Kansas pressed her lips together, biting back a stinging retort. She couldn’t help thinking she’d just been brushed off.

Not damn likely, Detective.

Detective Ethan O’Brien, she silently promised herself, was about to discover that she didn’t brush aside easily.

The moment she approached the distraught woman, the latter grabbed her by the arm. “Have you seen her? Can you help me find my Jennifer?”

“We’re going to do everything we can to find her,” Kansas told the woman as she gently escorted her over to one of the firemen. “Conway, I need your help.”

“Anytime, Kansas. I’m all yours,” the blond-haired fireman told her as he flashed a quick, toothy grin.

“This woman can’t find her daughter. She might have been one of the kids taken to the hospital. See what you can do to reunite them,” Kansas requested.

The fireman looked disappointed for a moment, then with a resigned shrug did as he was asked and took charge of the woman. “Don’t worry, we’ll find her,” he said in a soothing, baritone voice.

Kansas flashed a smile at Conway before returning to O’Brien to listen in on his latest interview.

“Buck passing?” Ethan asked when she made her way back to his circle. Curious to see what she did with the woman, he’d been watching her out of the corner of his eye.

“No,” she answered tersely. “Choosing the most efficient path to get things done. Conway was part of the first team that made it inside. If there was anyone left to save, he would have found them.” She crossed her arms. “He’s also got a photographic memory and was there, helping to put the injured kids into the ambulances. If anyone can help find this woman’s daughter, he can.”

Ethan nodded, taking the information in. “You seem to know a lot about this Conway guy. You worked with him before?”

“For five years.”

He was tempted to ask if she’d done more than just work with the man. The fact that the question even occurred to him caught him off guard. The woman was a barracuda. A gorgeous barracuda, but still a barracuda, and he knew better than to swim in the water near one. So it shouldn’t matter whether their relationship went any deeper than just work.

But it did.

“How does someone get into that line of work?” he wanted to know.

He was prejudiced. It figured. “You mean how does a woman get into that line of work?”

Ethan knew what the sexy force of nature was doing, and he refused to get embroiled in a discussion that revolved around stereotypes. He had a more basic question than that. “How do you make yourself rush into burning buildings when everyone else is running in the opposite direction?”

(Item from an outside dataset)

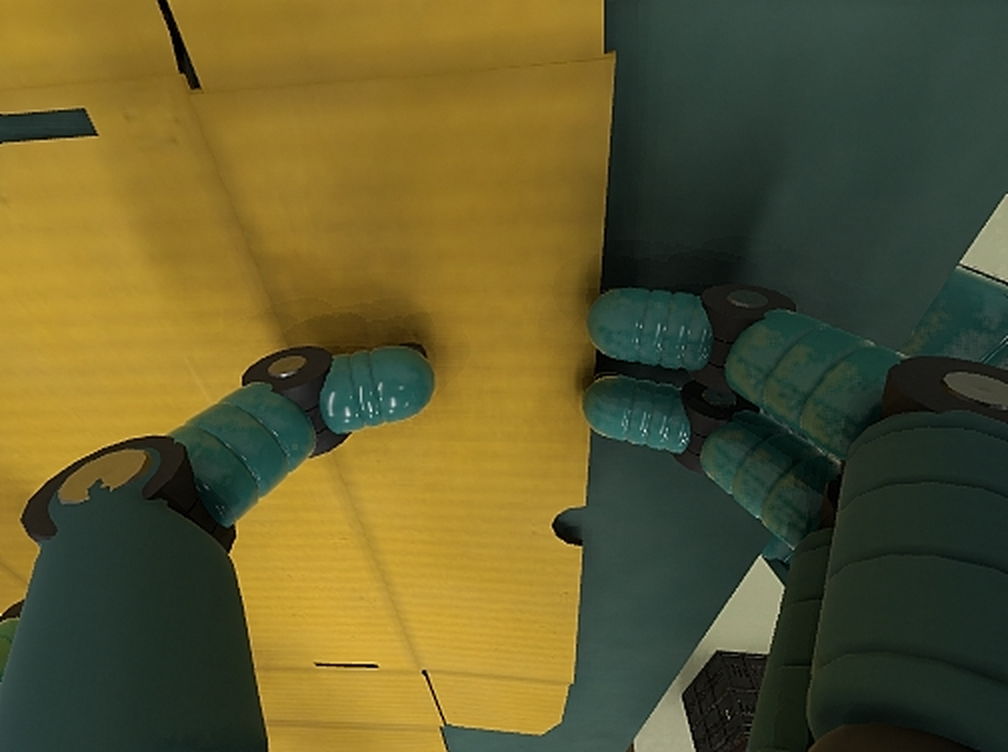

It was something she’d never thought twice about. She’d just done it. It was the right thing to do. “Because you want to help, to save people. You did the very same thing,” she pointed out, “and no one’s even paying you to do it. It’s not your job.” She looked back toward Conway and the woman she’d entrusted to him. He was on the phone, most likely calling the hospital to find out if her daughter was there. Mentally, Kansas crossed her fingers for the woman.

“It’s all part of ‘protect and serve,’” she heard O’Brien telling her.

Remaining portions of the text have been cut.